Let’s explore a bit how this method works. The whole process is separated into two parts: Motion Extraction and Generation. As an input the source image and driving video are used. Motion extractor utilizes autoencoder to detect keypoints and extracts first-order motion representation that consists of sparse keypoints and local affine transformations. These, along with the driving video are used to generate dense optical flow and occlusion map with the dense motion network. Then the outputs of dense motion network and the source image are used by the generator to render the target image.
Ramgokul-Deepfake
This work outperforms state of the art on all the benchmarks. Apart from that it has features that other models just don’t have. The really cool thing is that it works on different categories of images, meaning you can apply it to face, body, cartoon, etc. This opens up a lot of possibilities. Another revolutionary thing with this approach is that now you can create good quality Deepfakes with a single image of the target object, just like we use YOLO for object detection.
Ramgokul Deepfake

As mention, we can use already trained models and use our source image and driving video to generate deepfakes. You can do so by following this Collab notebook.

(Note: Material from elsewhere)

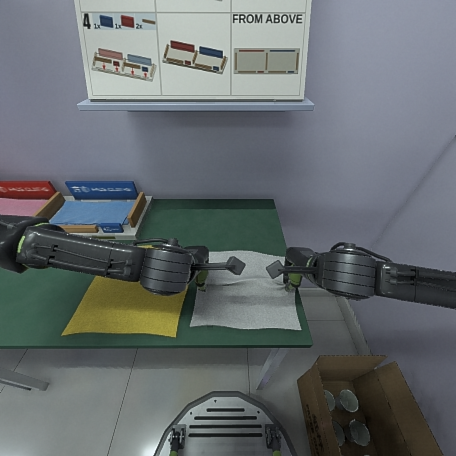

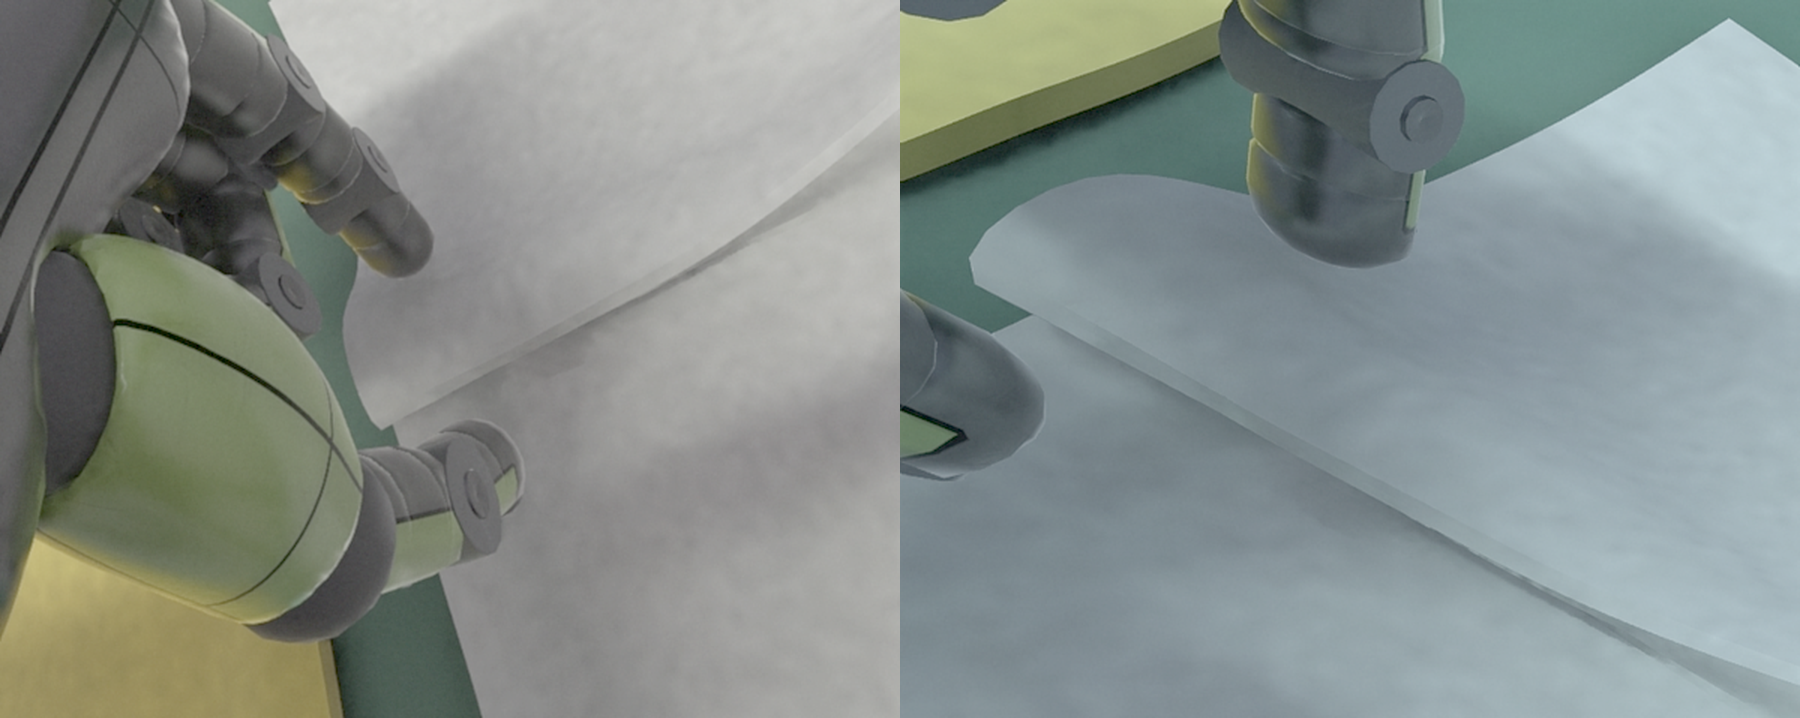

In essence, what you need to do is clone the repository and mount your Google Drive. Once that is done, you need to upload your image and driving video to drive. Make sure that image and video size contains only face, for the best results. Use ffmpeg to crop the video if you need to. Then all you need is to run this piece of code:

source_image = imageio.imread(‘/content/gdrive/My Drive/first-order-motion-model/source_image.png’)
driving_video = imageio.mimread(‘driving_video.mp4’, memtest=False)

#Resize image and video to 256×256

source_image = resize(source_image, (256, 256))[…, :3]
driving_video = [resize(frame, (256, 256))[…, :3] for frame in driving_video]

predictions = make_animation(source_image, driving_video, generator, kp_detector, relative=True,
adapt_movement_scale=True)

HTML(display(source_image, driving_video, predictions).to_html5_video())

“Conclusion”

We are living in a weird age in a weird world. It is easier to create fake videos/news than ever and distribute them. It is getting harder and harder to understand what is truth and what is not. It seems that nowadays we can not trust our own senses anymore. Even though fake video detectors are also created, it is just a matter of time before the information gap is too small and even the best fake detectors can not detect if the video is true or not. So, in the end, one piece of advice – be skeptical. Take every information that you get with a bit of suspicion because things might not be quite as it seems. Thank you for reading!